Quem for assistir ao vídeo e não quiser spoiler, pule esse artigo a partir de agora.

O vídeo apresenta os dois velhos ex-pilotos se agredindo verbalmente. Fossem quaisquer outros dois pilotos, as troladas seriam só isso. Mas estamos falando de Piquet e Mansell. As agressões verbais do padock na pista descambam para fechadas, trancadas, totós e chega-pra-lá ao longo da disputa filmada. Não é uma corrida. É um pega desses irresponsáveis que às vezes aparecem em vídeo na internet. Só que protagonizado por homens que durante muito tempo foram tratados como heróis nacionais.

Caramba, eu era muito fã de Nelson Piquet.

Eu tinha 16 anos e assisti ao vivo a corrida de Las Vegas. Tinha feito 328 contas das possibilidades de pontuação que dariam o campeonato a Piquet.

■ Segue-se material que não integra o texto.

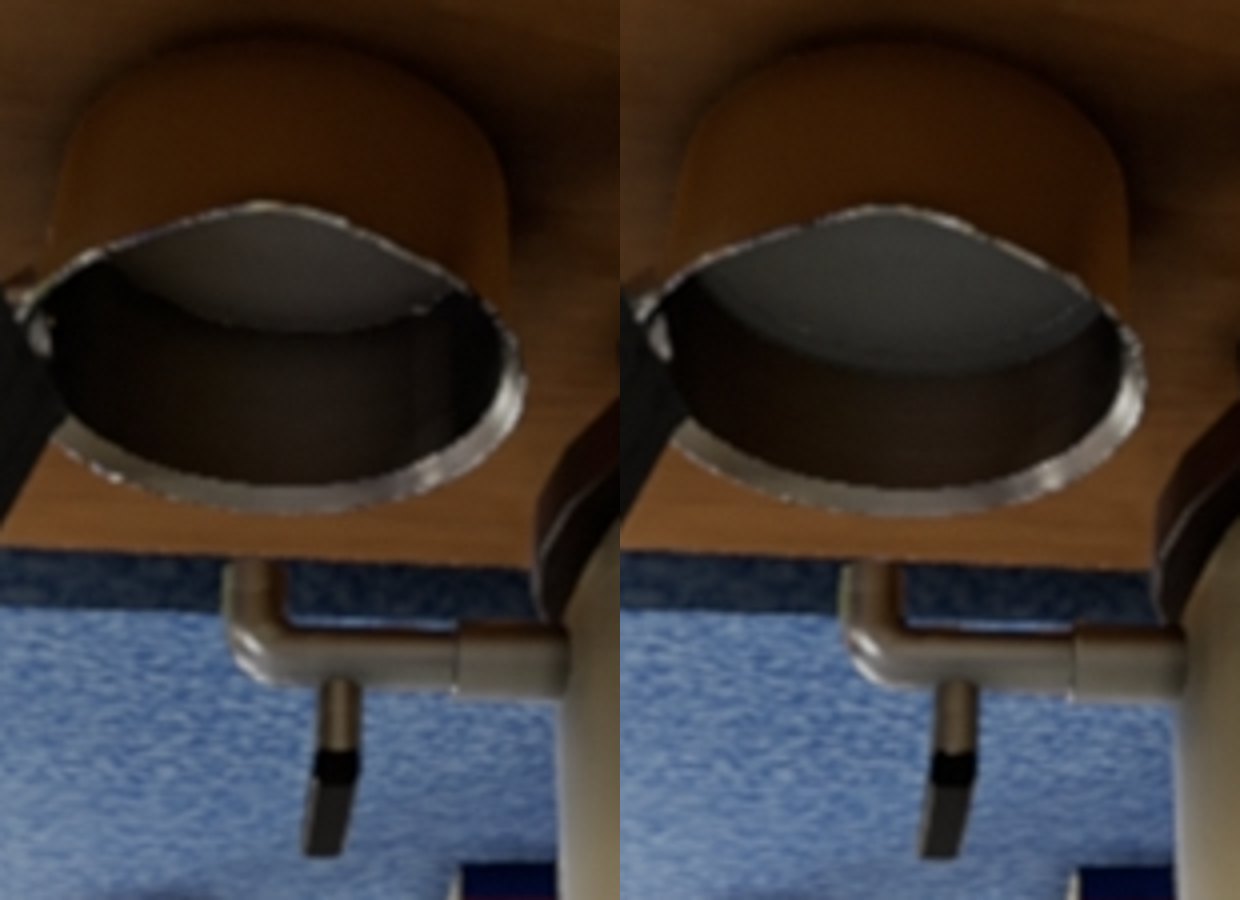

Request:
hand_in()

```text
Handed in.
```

A corrida termina, torcedores e a imprensa cercam o carro. Piquet desce e sai correndo com um jeito meio raivoso de quem não quer muita conversa. Eu achei o máximo. Piquet lavava a alma da gente depois de ter sido roubado na decisão do campeonato anterior na terra do Alan Jones (transmitido ainda pela Band e o saudoso Luciano do Valle).

Piquet definitivamente era o meu herói.

No comercial da Ford, o que parece ser uma brincadeira, na verdade é mesmo uma disputa macho-recalcada para mostrar quem é O BOM.

E vale tudo. Sim. Vale tudo mesmo. O comercial é um espetáculo de trapaças e jogadas sujas, no vale tudo para ganhar a corrida. Poderia ser uma coisa genuinamente divertida, uma tiração de onda. Mas no fim é só isso mesmo. Dois trapaceiros querendo levar vantagem em tudo, certo?

A trapaça é tanta que os comerciais têm finais diferentes. Um dos países foi enganado. Qual? Jamais saberemos. Então foram os dois.

Nelson Piquet era totalmente capaz de trapacear. Fez isso abertamente diversas vezes tentando burlar as regras que baniram os “carros asa” ou o famigerado “efeito solo” que foi aperfeiçoado pelo lendário Colin Chapman.

Torcedor não liga para isso. A gente fica cego. E meio surdo. Piquet em entrevista afirma ter vergonha de ter pais recifenses e, pior, ter nascido no Recife. Mentiu durante toda sua infância e adolescência em Brasília e dizia que tinha nascido no Rio de Janeiro. Falsificava o nome para poder correr de carro. Enganou o próprio pai.

Não que um ingênuo sobreviva muito tempo no ambiente competitivo da F1. Ali não é terra para inocentes.

Mas ao relembrar esses episódios antigos e os mais recentes envolvendo Nelson Piquet, principalmente suas declarações públicas racistas e preconceituosas, além de outras declarações políticas, dá sim um pouco de tristeza saber que um ídolo que tive na verdade é um ser capaz de coisas ainda piores do que uma trapaça em corrida. E olha que nem comecei a falar sobre seus negócios e empreendimentos escusos.

E estava lá o tempo todo para ser visto. Antigamente, aos domingos, sob narração de Galvão Bueno. Hoje em dia, no Jornal Nacional, narrado por um repórter político.

O nosso ídolo tricampeão mundial de Fórmula 1 sempre foi um pulha.